И тут, впервые за много месяцев, я заплакала. Я плакала всем телом, всем своим существом. Меня трясло от боли и страха. Я плакала по маме. По себе. По тому единому организму, которым мы были. По той беззаконной стране, в которой, чуть только стемнеет, моя мертвая мать окажется во власти живых. Я плакала и думала о ее окоченевшем теле, погребенном в земле, которая никогда больше не узнает спокойствия и мира. Нет, мама, я не боялась умирать, но только потому, что я уже была мертва.

Наш участок находился довольно далеко от въездных ворот кладбища, и, чтобы поскорее вернуться на главную дорогу, мы поехали по одной из боковых дорожек, которая была лишь немногим лучше, чем козья тропа где-нибудь в горах. Крутые повороты. Ямы. То и дело попадающие под колеса крупные камни. Заросшие колеи. Не огражденные обрывы. «Форд» куда-то сворачивал, но я почти не следила за дорогой. Я отключилась от реальности, отгородилась от нее, и меня не волновало, что будет дальше. Либо мы полетим под откос и погибнем, либо нет.

В конце концов водитель снизил скорость и, подавшись вперед, склонился над лоснящимся, почерневшим рулем.

— Это еще что за новости?! — растерянно пробормотал он.

Я подняла голову. Препятствие, не дававшее нам проехать, походило на гигантский оползень, но состояло из множества припаркованных поперек дороги мотоциклов. Здесь их было два или три десятка, и они преграждали нам путь. Владельцы мотоциклов толпились неподалеку. Все они были одеты в красные рубашки, которые правительство раздавало в первые пять лет своего пребывания у власти. Это была униформа «коллективос» — Революционной моторизированной пехоты, которую власть использовала для разгона недовольных, протестовавших против политики команданте-президента, как стали называть вождя Революции после четвертой победы на выборах. Со временем полномочия Революционной пехоты стали шире. Каждый, кто попадал в руки «коллективос», становился жертвой. Что конкретно могло произойти с тем или иным несчастным, зависело только от времени суток и от настроения патруля.

Когда деньги, предназначенные для финансирования Революционной пехоты, закончились, правительство решило поддержать «коллективос» другим способом.

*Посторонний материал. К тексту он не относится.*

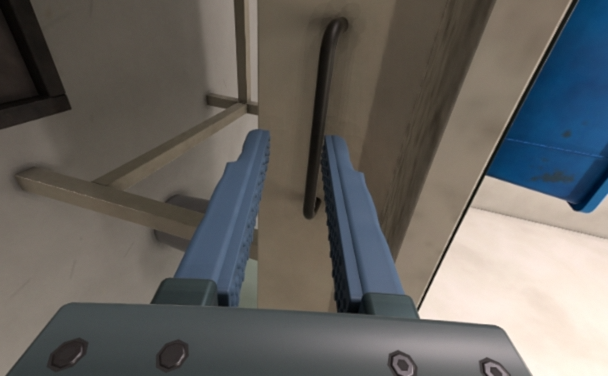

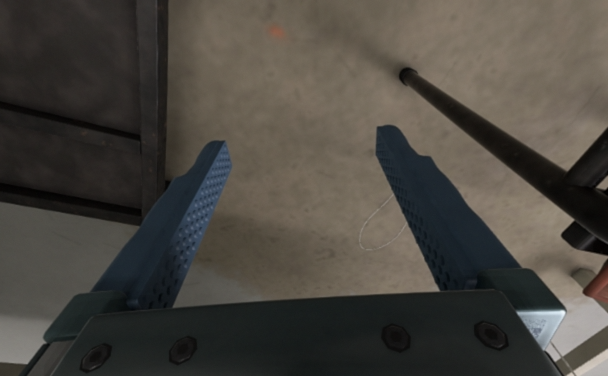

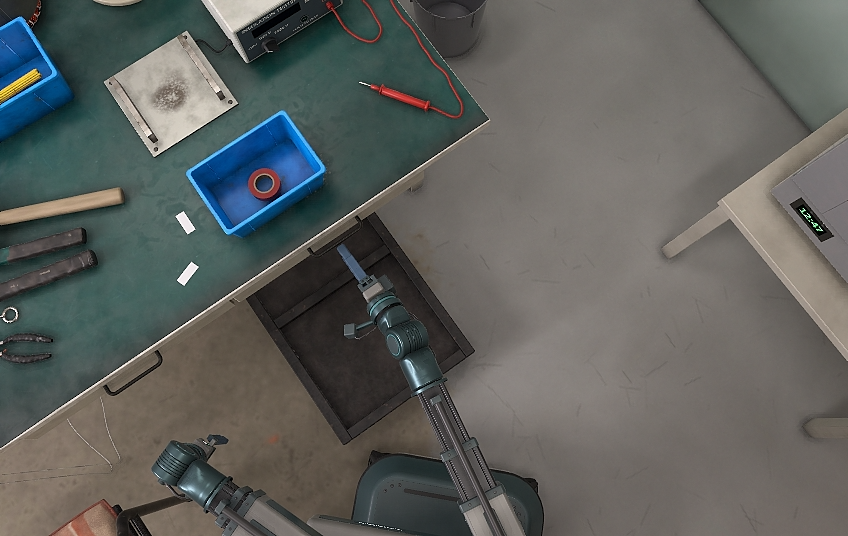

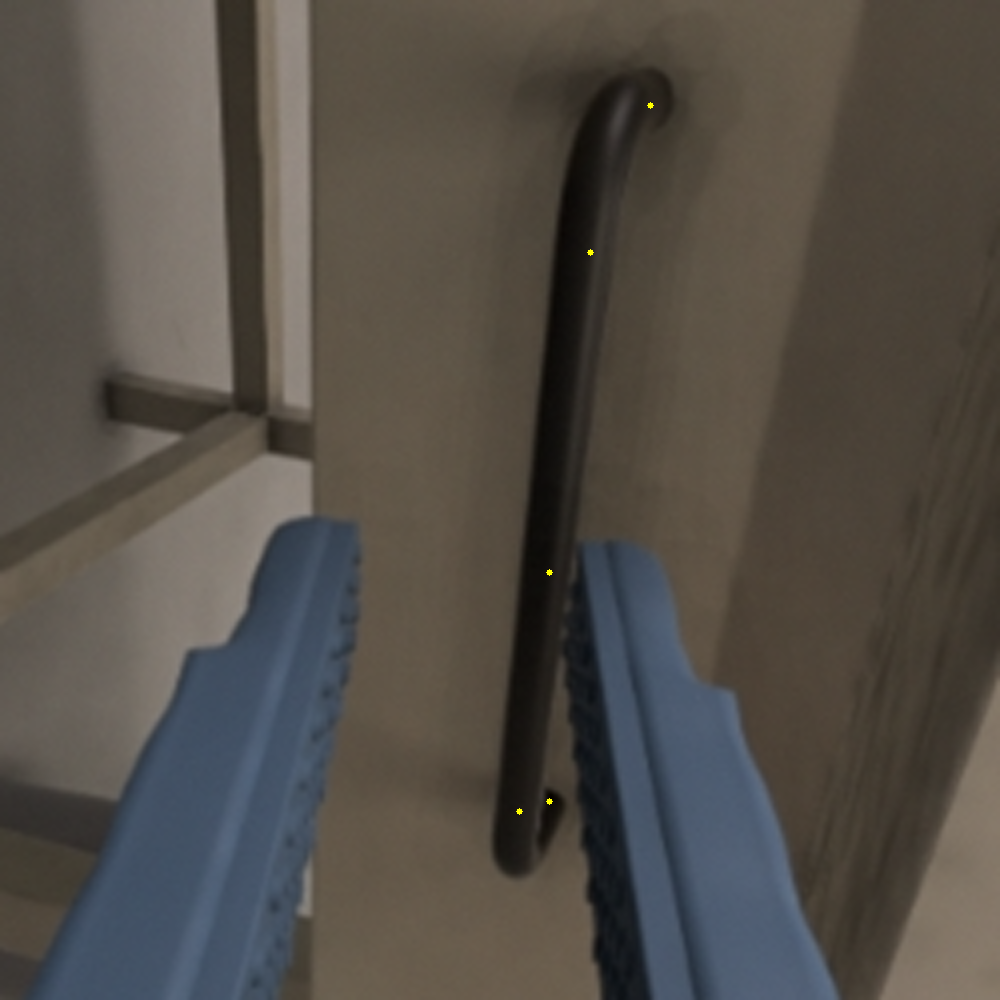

Они больше не получали «революционную» зарплату, зато им позволялось воровать и грабить без ограничений. Никто не имел права их трогать. Никто не мог их контролировать. В Революционную пехоту мог вступить каждый, кто не боялся смерти и был готов убивать. Впрочем, под этим названием действовало также немало групп, не имевших никакого отношения к созданной правительством организации; эти группы промышляли в основном тем, что собирали дань с предпринимателей в разных частях города. Обычно они ставили палатки где-нибудь на площади или на перекрестке и часами торчали рядом с ними, опираясь на свои мотоциклы и высматривая жертву, после чего запускали двигатели и мчались в погоню с оружием наготове.

Водитель и я не смотрели друг на друга. Банда впереди пока не заметила нашего присутствия. «Коллективос» сгрудились вокруг импровизированного алтаря, сделанного из двух мотоциклов, на сиденьях которых стоял закрытый гроб. Собравшись в круг, они возлагали на гроб охапки цветов и, набрав в рот спиртного, орошали им свои приношения. Размахивая бутылками, они пили и плевали, пили и плевали — на гроб.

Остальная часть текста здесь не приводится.